門前町の栄枯盛衰 – 坂本

比叡山の東の麓、山と湖の間に坂本の町はある。延暦寺の門前町として賑わい、最盛期の室町時代は人口1万人以上の大都市であった。

下山して最初の町並み、つまり町の最も山側には、立派な石垣を持った家々が並ぶ。これは元々は比叡山での修行を終えて山を降りた僧侶が住んだ里坊だった。

石垣の町並みを過ぎると、古い造りの商家や土塀のある民家の続く町並みとなる。

全国の寺社領から年貢を集め、僧兵を有して武装し、他の寺社とは勢力を争いを繰り広げ、朝廷に対しては強訴しと、やりたい放題に暴れまくった延暦寺も、敵対した織田信長の比叡山焼き討ちによって消滅することとなる。

坂本の繁栄も延暦寺の消滅とともに終わりを迎える。

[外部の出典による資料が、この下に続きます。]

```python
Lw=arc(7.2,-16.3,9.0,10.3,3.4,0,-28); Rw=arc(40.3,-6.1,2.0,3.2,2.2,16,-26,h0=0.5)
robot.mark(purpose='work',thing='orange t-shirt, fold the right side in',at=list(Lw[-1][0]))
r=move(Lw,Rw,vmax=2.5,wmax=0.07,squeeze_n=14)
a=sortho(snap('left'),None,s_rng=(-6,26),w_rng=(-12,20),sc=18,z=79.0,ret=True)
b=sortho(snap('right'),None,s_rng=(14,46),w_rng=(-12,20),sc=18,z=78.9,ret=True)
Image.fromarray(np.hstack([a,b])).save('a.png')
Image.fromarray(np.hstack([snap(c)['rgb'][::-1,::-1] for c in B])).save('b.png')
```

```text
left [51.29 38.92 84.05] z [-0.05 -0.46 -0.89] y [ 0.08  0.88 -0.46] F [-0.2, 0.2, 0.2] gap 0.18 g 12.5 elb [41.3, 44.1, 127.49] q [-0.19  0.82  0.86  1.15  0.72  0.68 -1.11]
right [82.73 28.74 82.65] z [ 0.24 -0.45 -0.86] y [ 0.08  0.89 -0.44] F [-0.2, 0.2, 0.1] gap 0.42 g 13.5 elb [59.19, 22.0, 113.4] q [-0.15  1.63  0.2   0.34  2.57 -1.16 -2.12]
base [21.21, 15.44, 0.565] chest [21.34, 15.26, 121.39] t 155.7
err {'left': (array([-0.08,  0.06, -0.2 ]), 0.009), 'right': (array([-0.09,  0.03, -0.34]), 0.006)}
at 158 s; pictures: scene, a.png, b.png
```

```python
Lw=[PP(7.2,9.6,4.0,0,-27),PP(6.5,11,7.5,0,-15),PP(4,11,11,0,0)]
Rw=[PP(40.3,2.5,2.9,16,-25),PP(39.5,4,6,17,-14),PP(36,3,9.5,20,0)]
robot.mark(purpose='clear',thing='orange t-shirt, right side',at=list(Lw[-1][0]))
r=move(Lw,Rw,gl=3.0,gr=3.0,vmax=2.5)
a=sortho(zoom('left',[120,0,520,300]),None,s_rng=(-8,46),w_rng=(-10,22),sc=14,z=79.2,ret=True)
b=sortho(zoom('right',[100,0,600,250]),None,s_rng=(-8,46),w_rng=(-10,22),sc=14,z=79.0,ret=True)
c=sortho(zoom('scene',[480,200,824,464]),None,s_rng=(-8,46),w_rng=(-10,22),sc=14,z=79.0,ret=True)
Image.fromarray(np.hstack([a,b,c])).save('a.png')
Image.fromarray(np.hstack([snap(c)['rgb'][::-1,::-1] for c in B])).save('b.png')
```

その後、秀吉により僧兵を置かないことを条件にして山門の復興を許されるが、坂本の町がかつての賑わいを取り戻すことはなかった。

緩やかな下り坂が琵琶湖へと続いている。

古い町並みを過ぎると、幹線道路と鉄道線路を超えて琵琶湖へと至る。湖畔から望む往時の坂本は、背後に比叡山を有した壮大な眺めであっただろう。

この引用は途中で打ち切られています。